After their release from the Battalion in California, the Willes brothers went to work for Sutter.

In March of 1848, Sidney Willes and Wilford Hudson discovered gold on the south fork of the American River near Sacramento. The Willes brothers, Ira and Sidney, and others soon established that the American River gold deposit was an especially rich find. It was this claim, that caused the California Gold Rush of 1849. (The American river is known for the discovery of gold at Coloma in 1848 that started the California Gold Rush and contributed to the initial large-scale settlement of California by European immigrants.)

In 1848 Ira and Sidney helped pioneer a road between Sacramento and Salt Lake Valley through the Sierra Nevada Mountains. In 1849 the brothers arrived in Salt Lake Valley, where they each married daughters of Cornelius Peter Lott, and settled in Lehi, Utah. Ira married Melissa, and Sidney married Alzina.

During the 1850’s Ira and Sidney operated a wagon train that helped new converts immigrate to Utah. Ira and his nine-year-old handicapped son, Cornelius, were drowned on December 15, 1863. A load of wood tipped over while crossing a creek near Lehi, Utah, and they were pinned beneath it. Ira and Cornelius were buried in the Salt Lake City Cemetery.

Ira should be remembered for his major contribution to the Church and United States history, through his pioneering in Missouri, Illinois, California and Utah, his saving of the Mormon cattle, and a major contribution to the California Gold Rush.

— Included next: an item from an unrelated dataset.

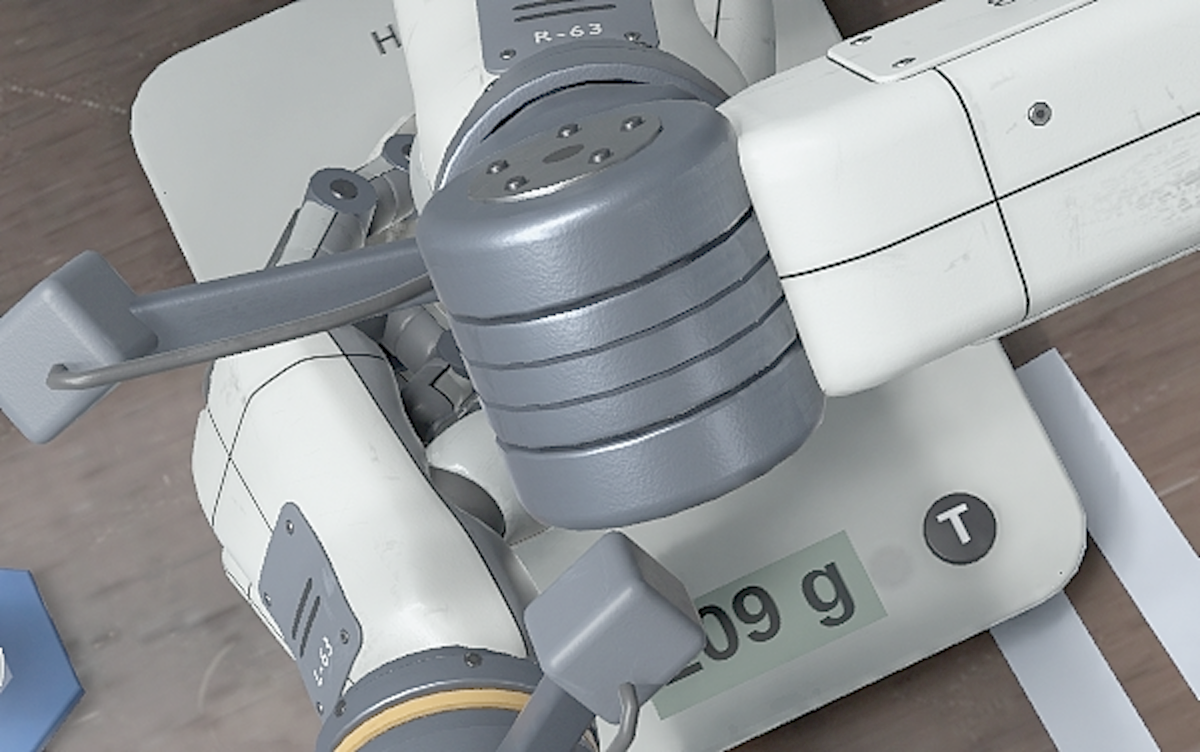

Melissa Lott Smith Willes (1824-1898), like her mother before her, was an outstanding personality herself. When Ira died, he left Melissa with five children, the youngest only four months old. Her oldest daughter had died at the age of four years in 1856. Ira Pratt Willes her eldest son died at age nineteen years in 1869.

Melissa outlived her husband by over thirty years, and died July 13, 1898 in Lehi. The Utah Historical Society lists Melissa’s burial as Lehi, Utah, Utah (Daughters of the Utah Pioneers Park, Lehi, Utah County, Utah, USA) and a memorial marker is found at the Salt Lake City Cemetery, C-1-7, where her husband, Ira Willes, is buried. Lehi’s first cemetery no longer exists, but a large marker has been erected in memory of the dead who lie there. It is located on Highway 91 at 8th North in Lehi.